I posted this a year and a half ago on the immediate effects of this recession on our household budget—on a blog I’ve discontinued. Some of the details have changed. For one, we don’t buy this brand anymore. Two, we still haven’t found the best buy in toilet tissue. Three, I believe I was ahead of the curve of people calling this economic downturn a recession—not that it matters much, but hey, I like to be right sometime. Finally, things have gotten worse as far as pricing goes, but the principle remains the same:
Originally written on March 20, 2008:
I’m no economist, nor am I trying to be a pessimist. I just have so many questions. Questions like, “Why has my household goods bill increased from $75 every two weeks to over $125 every two weeks, with the same items purchased?”, and “Why have products become less valuable?” Maybe I’m just over-sensitive, but it’s true.
My family has purchased the same items every two weeks for years. We used to allocate $75 in our budget for these items, but as of this last month, we’ve had to increase our spending to over $125 for the same quantities of the same items.
Then there’s the other signal of recession. I know you can call me crazy all you want. But, when it comes to the quality of products, I can see and feel the cost-saving measures. Maybe it’s a point to cut down reliance on foreign oil. Maybe it’s the increasing cost in petroleum products that make our consumer goods. Maybe it’s a combination of all these factors, but the consumer goods we buy are not the same as they were even two years ago.
Example: Soft’n Gentle Toilet Paper
We have purchased the same 24-pack of the generic “Soft’n Gentle” Wal-Mart supplied toilet paper for years. Some time last year the price increased and the packaging changed. I wondered why the change. I was expecting an improvement as the package read “Improved!” What was improved? Well, instead of white, blue and green, the package used white, orange and yellow. I wonder if this was an effort to improve readability, until I stepped back from the trees to see the forest.

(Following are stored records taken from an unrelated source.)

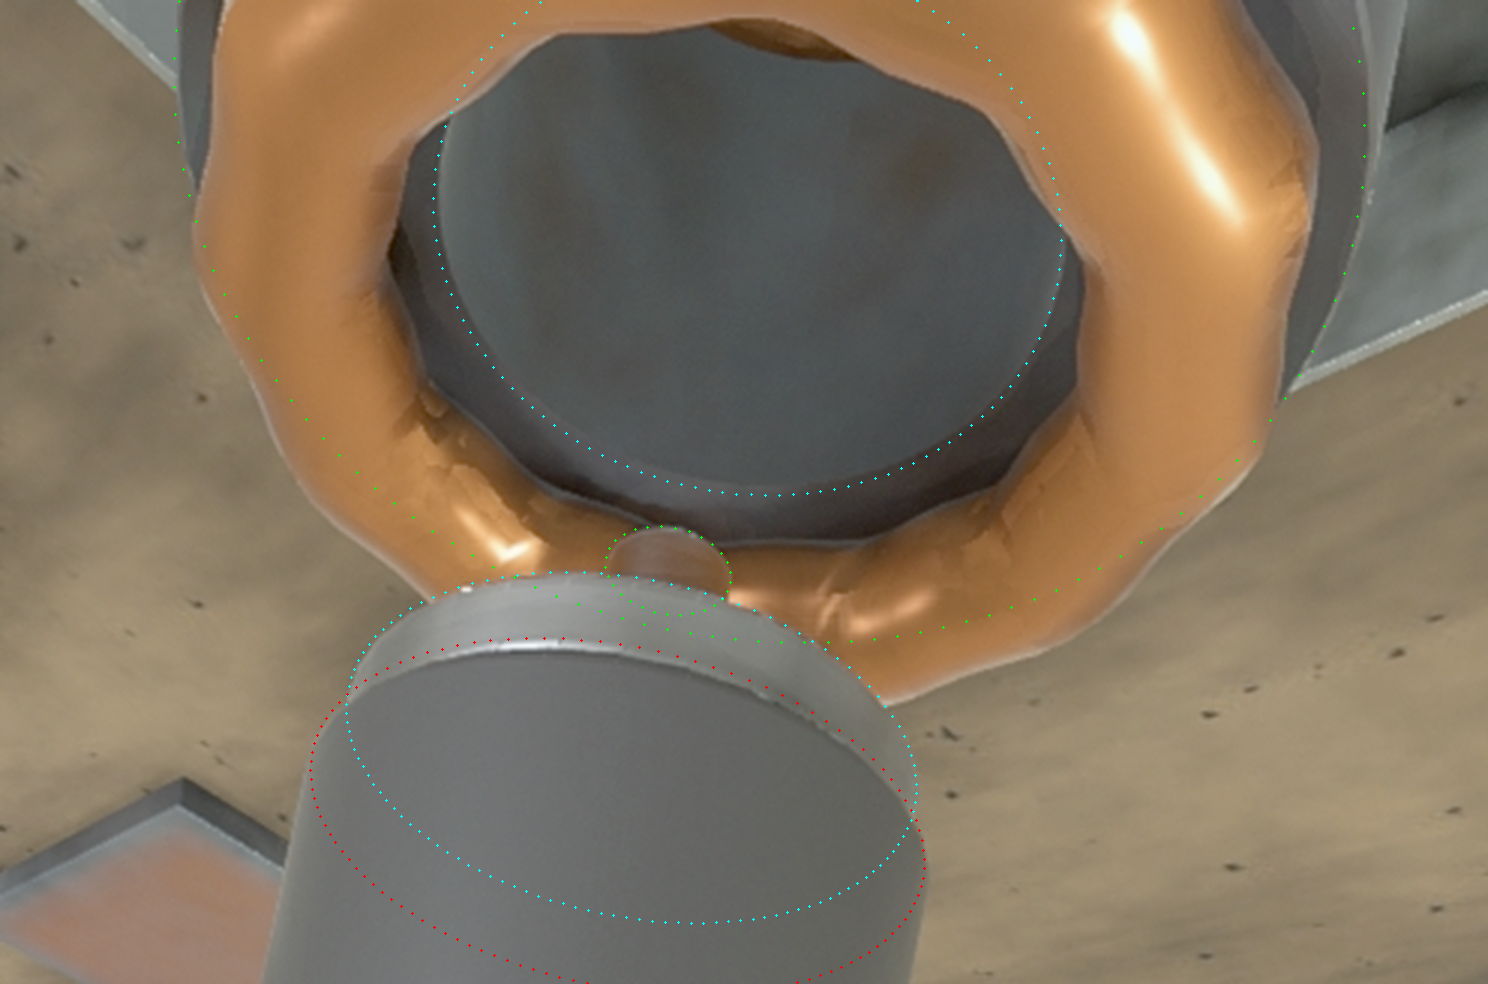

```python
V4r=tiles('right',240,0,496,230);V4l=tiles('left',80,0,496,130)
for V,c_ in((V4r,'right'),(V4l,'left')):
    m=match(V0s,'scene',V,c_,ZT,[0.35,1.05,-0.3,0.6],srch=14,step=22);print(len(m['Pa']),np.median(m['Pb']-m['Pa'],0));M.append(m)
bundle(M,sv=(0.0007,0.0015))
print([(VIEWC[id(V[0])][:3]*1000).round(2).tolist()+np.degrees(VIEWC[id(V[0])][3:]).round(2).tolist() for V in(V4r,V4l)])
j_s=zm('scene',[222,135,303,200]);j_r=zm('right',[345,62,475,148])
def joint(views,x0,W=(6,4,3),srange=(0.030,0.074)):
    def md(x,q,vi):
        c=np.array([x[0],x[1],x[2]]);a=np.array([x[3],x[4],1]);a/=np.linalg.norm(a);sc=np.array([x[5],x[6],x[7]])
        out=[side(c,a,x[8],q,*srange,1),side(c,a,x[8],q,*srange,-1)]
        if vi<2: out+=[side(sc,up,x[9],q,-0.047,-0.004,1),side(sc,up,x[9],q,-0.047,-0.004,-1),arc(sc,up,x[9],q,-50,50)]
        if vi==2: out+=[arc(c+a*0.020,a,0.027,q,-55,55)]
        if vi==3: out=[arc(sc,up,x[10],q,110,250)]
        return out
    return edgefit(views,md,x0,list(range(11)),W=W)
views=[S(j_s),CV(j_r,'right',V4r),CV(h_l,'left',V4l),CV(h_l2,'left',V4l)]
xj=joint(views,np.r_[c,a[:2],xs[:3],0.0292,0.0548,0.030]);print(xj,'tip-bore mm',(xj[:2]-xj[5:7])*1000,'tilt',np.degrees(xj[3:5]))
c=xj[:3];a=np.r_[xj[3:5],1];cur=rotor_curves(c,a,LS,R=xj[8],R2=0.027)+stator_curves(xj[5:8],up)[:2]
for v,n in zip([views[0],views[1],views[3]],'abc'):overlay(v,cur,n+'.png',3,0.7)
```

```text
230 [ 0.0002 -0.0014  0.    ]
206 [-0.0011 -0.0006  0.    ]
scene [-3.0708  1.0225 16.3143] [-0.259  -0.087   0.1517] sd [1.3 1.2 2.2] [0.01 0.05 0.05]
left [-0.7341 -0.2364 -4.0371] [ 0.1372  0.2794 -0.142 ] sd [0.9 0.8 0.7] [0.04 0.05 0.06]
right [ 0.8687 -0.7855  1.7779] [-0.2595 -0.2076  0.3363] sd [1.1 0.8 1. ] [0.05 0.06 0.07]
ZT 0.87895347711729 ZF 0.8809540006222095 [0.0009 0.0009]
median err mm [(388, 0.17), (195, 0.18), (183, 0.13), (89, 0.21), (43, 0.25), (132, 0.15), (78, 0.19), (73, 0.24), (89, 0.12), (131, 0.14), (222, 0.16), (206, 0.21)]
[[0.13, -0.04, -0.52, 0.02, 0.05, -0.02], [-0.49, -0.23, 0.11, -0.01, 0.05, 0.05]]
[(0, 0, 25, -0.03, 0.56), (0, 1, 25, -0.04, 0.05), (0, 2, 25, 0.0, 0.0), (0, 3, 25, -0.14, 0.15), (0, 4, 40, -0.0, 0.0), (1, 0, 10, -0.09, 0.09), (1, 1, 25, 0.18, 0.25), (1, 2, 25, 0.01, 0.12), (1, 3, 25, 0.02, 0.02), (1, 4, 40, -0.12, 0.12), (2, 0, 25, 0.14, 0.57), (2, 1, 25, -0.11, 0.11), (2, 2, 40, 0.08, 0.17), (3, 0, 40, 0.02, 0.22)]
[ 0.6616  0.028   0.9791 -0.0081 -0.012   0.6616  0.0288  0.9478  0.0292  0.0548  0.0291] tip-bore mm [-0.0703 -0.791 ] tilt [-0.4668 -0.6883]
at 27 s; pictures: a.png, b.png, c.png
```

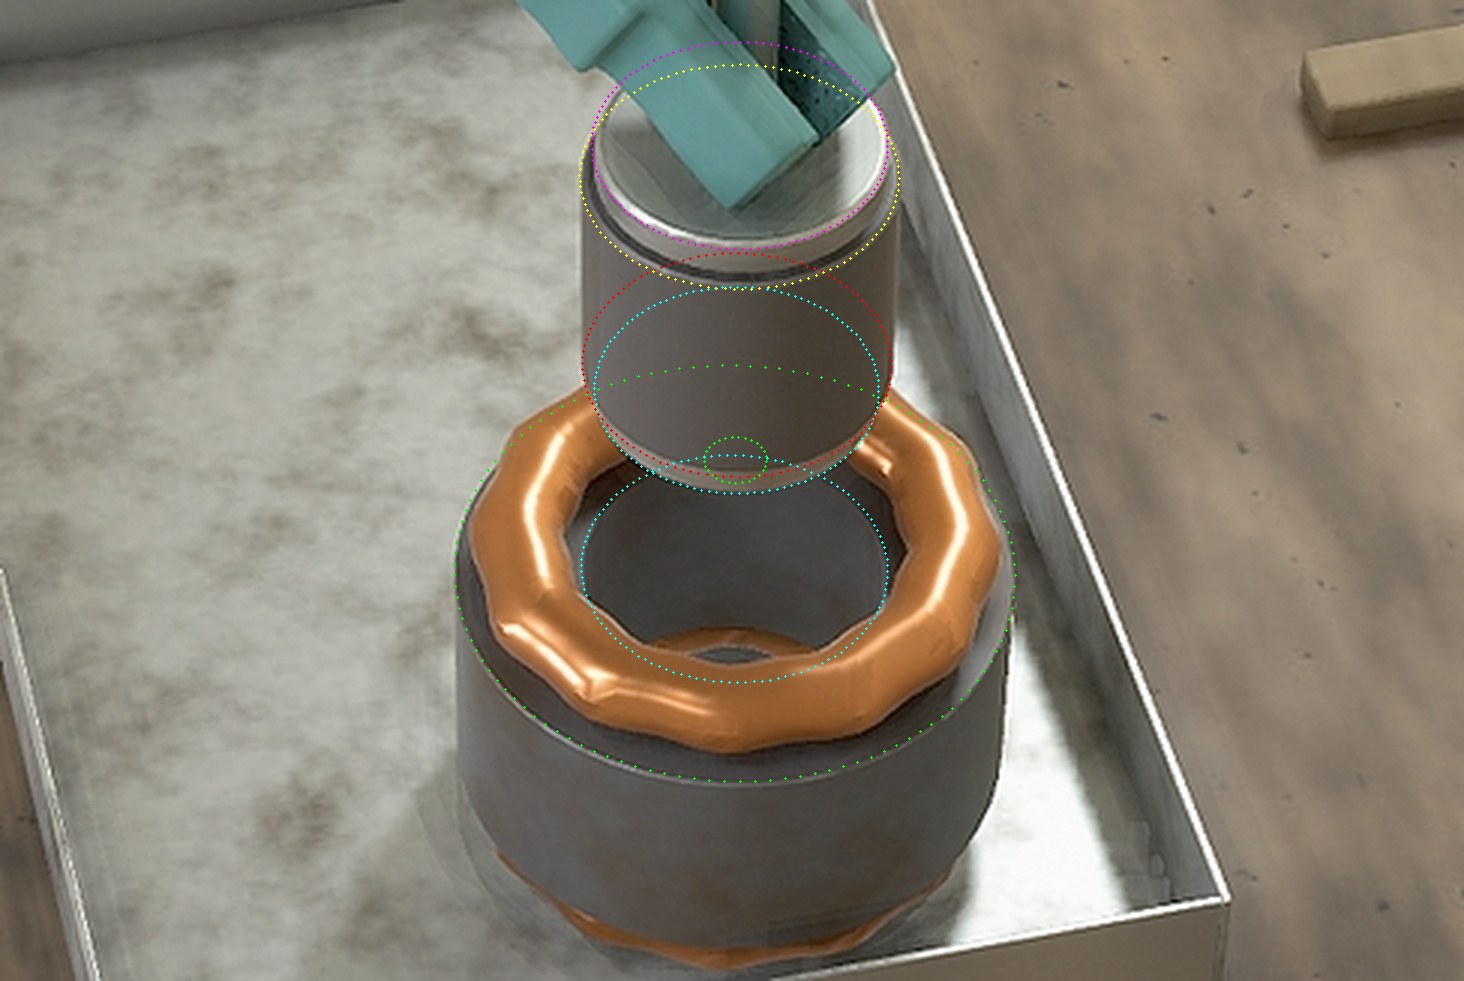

All other toilet paper in the aisle featured blues, greens, and cool colors. Ahah! Improved brand recognition! or possibly improved cost saving because of the different color inks. Who knows.
What else was improved? Closer examination found the plastic packaging was thinner, more brittle, tore easier. Why was this? Is there some reason to have improved entry to the paper in an emergency? perhaps it is more water soluble to reduce suffocation hazards, like those dissolving packing peanuts. I haven’t tested this. But, if memory serves, plastics are made from oil or petroleum products. Maybe, just maybe, they’re cutting costs on the packaging.
Anything else improved? Yes! Our two-week supply of toilet paper ran out too early! Was this some interesting result of a flu-bug, or overactive runny noses from our children? No, all was well in our household. I did notice something else. The cardboard tube in the middle of the roll was thicker than it had been in previous months. How do I know this? It is my custom to be the household “Toilet Paper Fairy.” I know, such a manly job for one of my stature and training, but hey, I can handle it.
This job entails removing the old cardboard tube from the steel holder and replacing it with a new roll for my family’s convenience. How does a macho-type guy like me carry out this task? Why, by tearing the tube from its grip on the steel roller. Previous effort was successful with one mere swipe with my index finger, much like one might open a letter. The cardboard would give sway to my commanding tear and leave my other hand free to prepare the next roll of tissue. But the “Improved” roll was not so accommodating. It took double the exertion and eventually, I had to change my method to pulling on the small triangle shaped area where the corner of the wrapped cardboard sheet to make the tube. The cardboard was thicker!
Why would the cardboard be thicker and the paper last a shorter time? Because the weight of the packaging could remain the same! Improved indeed! It should have read “improved revenue for us!” But was the paper improved? Did it cause fewer noses to be scratched by previously dry paper? Did it feel good on our hind-quarters? No. In fact as I saw the tube get thicker, I felt the paper was drier, and tore easier. I was back in high school chemistry when I learned that paper was made softer by petroleum products in it. Ahah! Another point for foreign oil!
What does this all mean? I don’t know. You tell me. Are we in a recession? Are we heading there? My advice: If you get the economic stimulus payment from President Bush this year, invest it in the paper products your family needs throughout the year. Store some aside for when your TP company “improves” their product.
P.S. My wife contacted the company, but was not able to get an acknowledgment, comment, or even an answer of any kind.